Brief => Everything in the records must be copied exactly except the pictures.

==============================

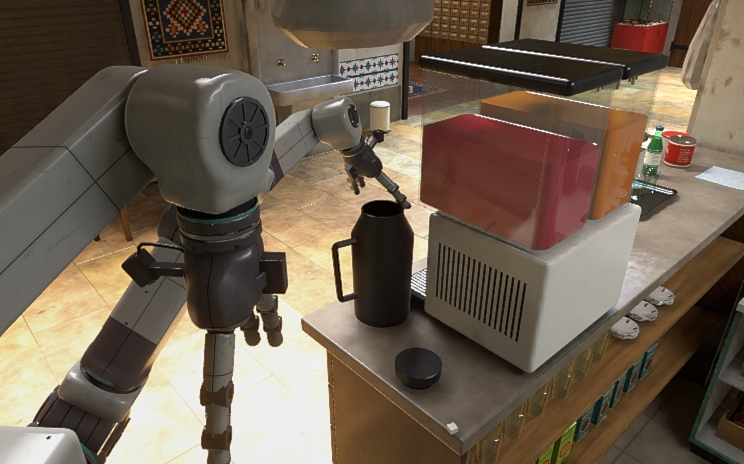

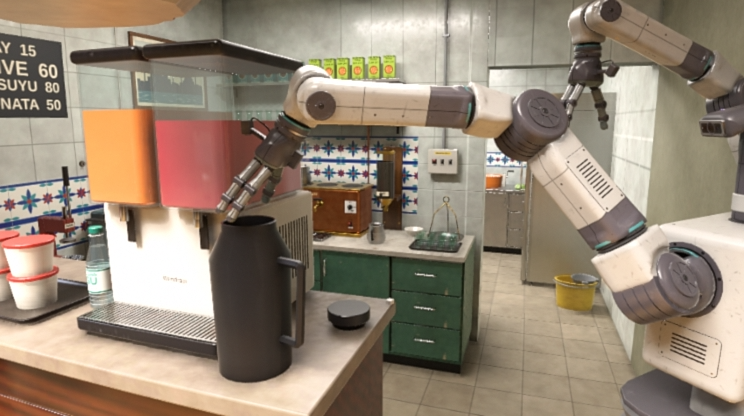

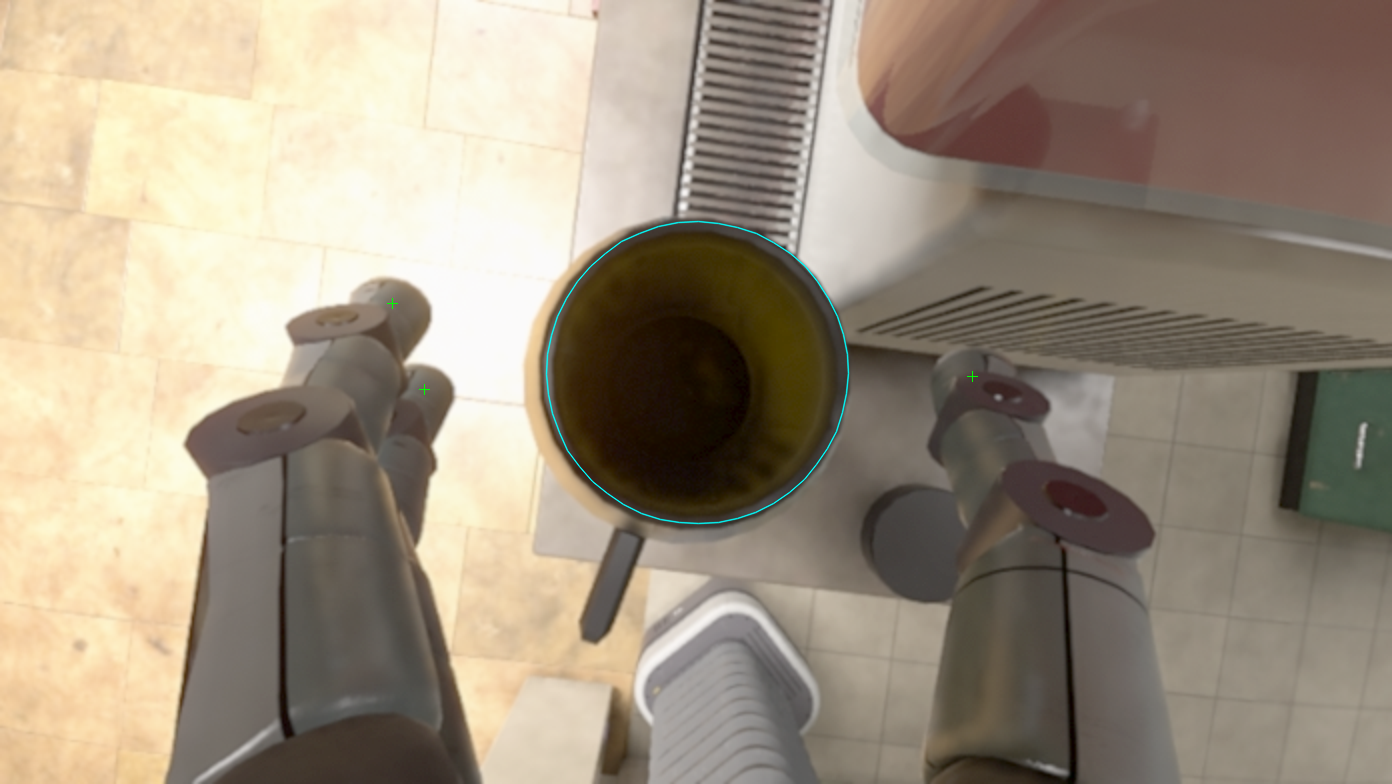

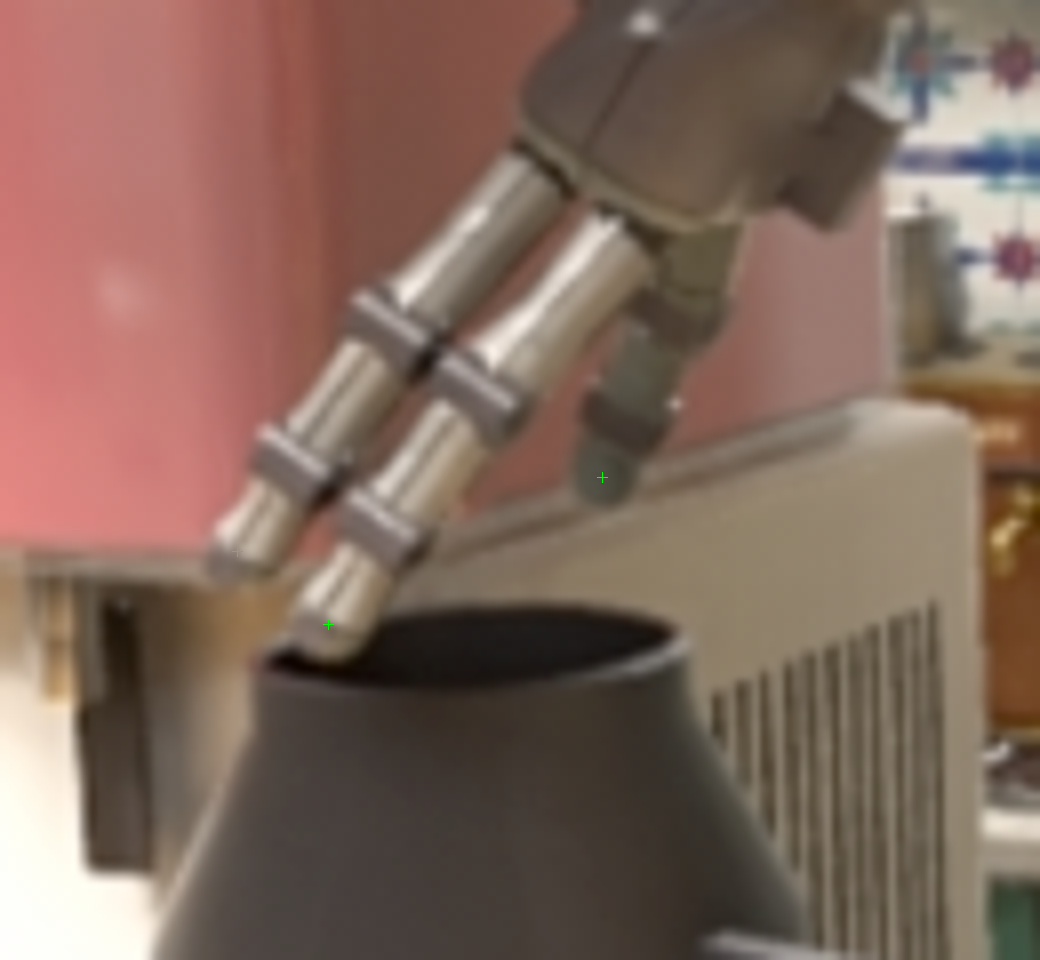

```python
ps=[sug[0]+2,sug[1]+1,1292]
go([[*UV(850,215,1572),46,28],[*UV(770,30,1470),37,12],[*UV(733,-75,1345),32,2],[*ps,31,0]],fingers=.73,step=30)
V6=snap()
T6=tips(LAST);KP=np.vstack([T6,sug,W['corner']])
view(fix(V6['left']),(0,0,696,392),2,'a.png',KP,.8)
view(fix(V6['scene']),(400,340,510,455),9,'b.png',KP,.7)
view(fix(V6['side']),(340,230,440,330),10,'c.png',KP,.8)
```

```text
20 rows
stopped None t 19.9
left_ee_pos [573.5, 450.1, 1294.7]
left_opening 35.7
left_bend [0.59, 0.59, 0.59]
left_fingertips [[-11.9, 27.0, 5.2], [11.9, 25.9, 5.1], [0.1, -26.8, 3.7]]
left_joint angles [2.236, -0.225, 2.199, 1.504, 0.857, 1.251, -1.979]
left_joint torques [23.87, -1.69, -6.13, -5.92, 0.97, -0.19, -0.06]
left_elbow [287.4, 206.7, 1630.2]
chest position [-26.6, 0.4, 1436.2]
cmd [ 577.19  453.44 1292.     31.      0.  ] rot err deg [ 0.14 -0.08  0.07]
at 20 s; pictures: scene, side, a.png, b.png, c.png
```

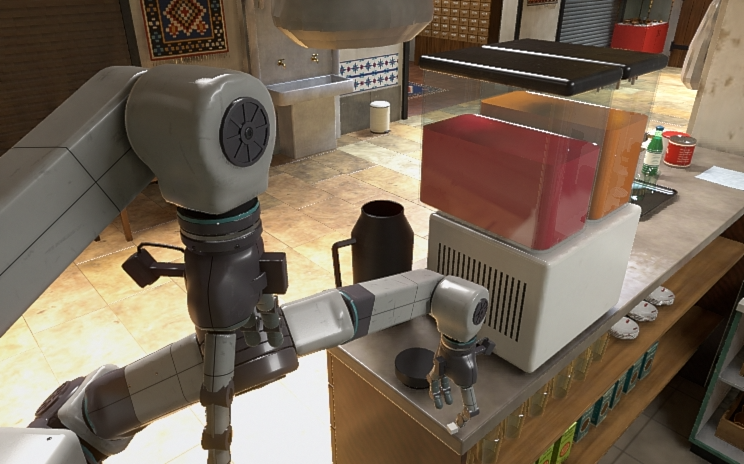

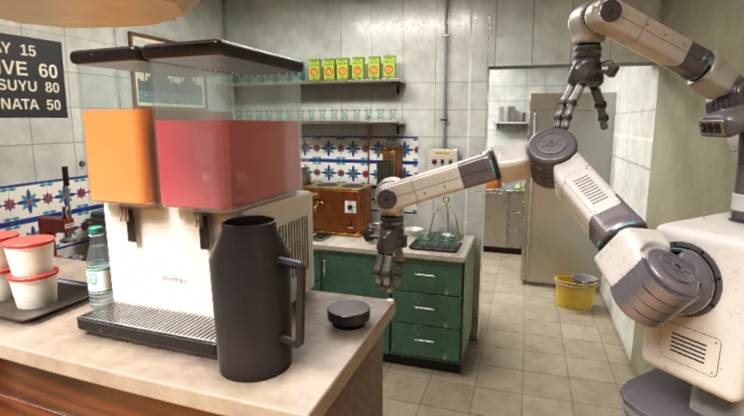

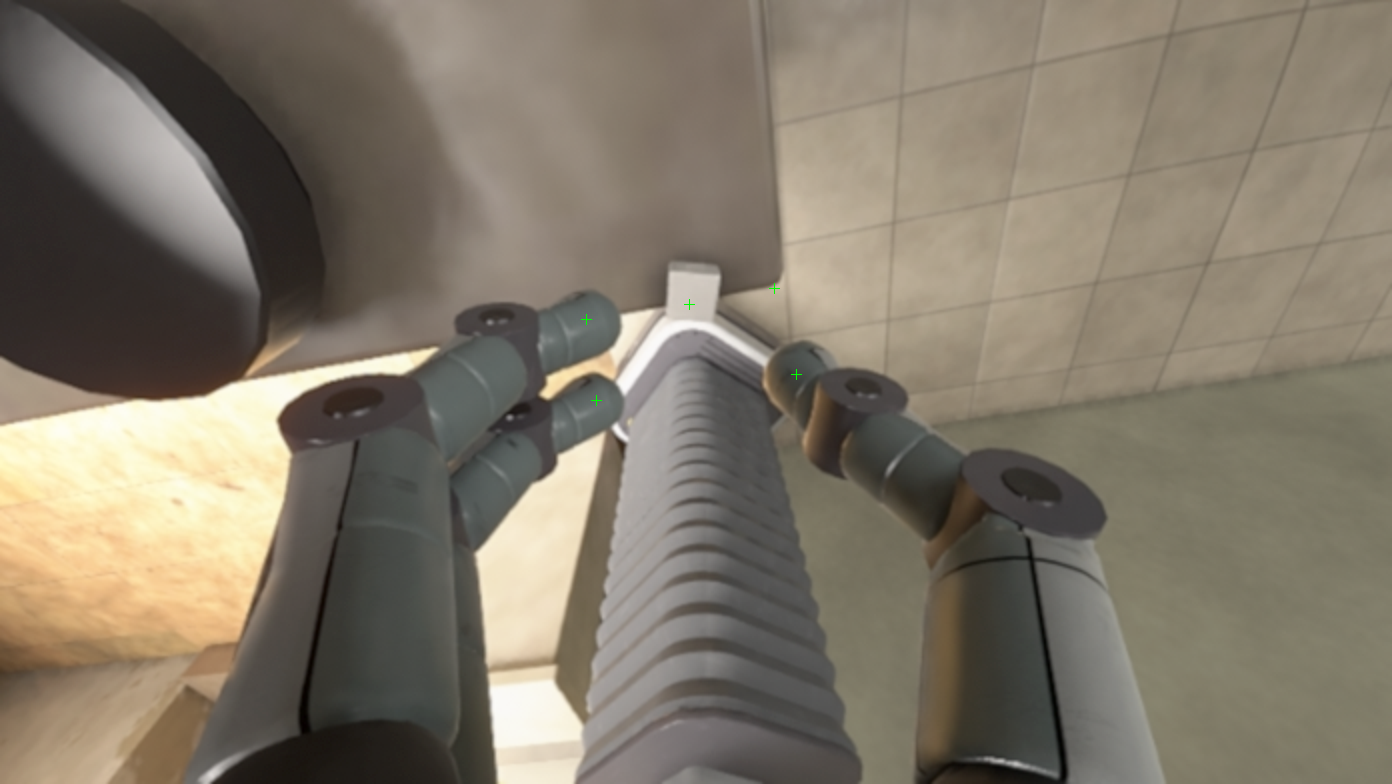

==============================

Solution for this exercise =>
```python
ps=[sug[0]+2,sug[1]+1,1292]
go([[*UV(850,215,1572),46,28],[*UV(770,30,1470),37,12],[*UV(733,-75,1345),32,2],[*ps,31,0]],fingers=.73,step=30)
V6=snap()
T6=tips(LAST);KP=np.vstack([T6,sug,W['corner']])
view(fix(V6['left']),(0,0,696,392),2,'a.png',KP,.8)
view(fix(V6['scene']),(400,340,510,455),9,'b.png',KP,.7)
view(fix(V6['side']),(340,230,440,330),10,'c.png',KP,.8)
```

```text
20 rows
stopped None t 19.9
left_ee_pos [573.5, 450.1, 1294.7]
left_opening 35.7
left_bend [0.59, 0.59, 0.59]
left_fingertips [[-11.9, 27.0, 5.2], [11.9, 25.9, 5.1], [0.1, -26.8, 3.7]]
left_joint angles [2.236, -0.225, 2.199, 1.504, 0.857, 1.251, -1.979]
left_joint torques [23.87, -1.69, -6.13, -5.92, 0.97, -0.19, -0.06]
left_elbow [287.4, 206.7, 1630.2]
chest position [-26.6, 0.4, 1436.2]
cmd [ 577.19  453.44 1292.     31.      0.  ] rot err deg [ 0.14 -0.08  0.07]
at 20 s; pictures: scene, side, a.png, b.png, c.png
```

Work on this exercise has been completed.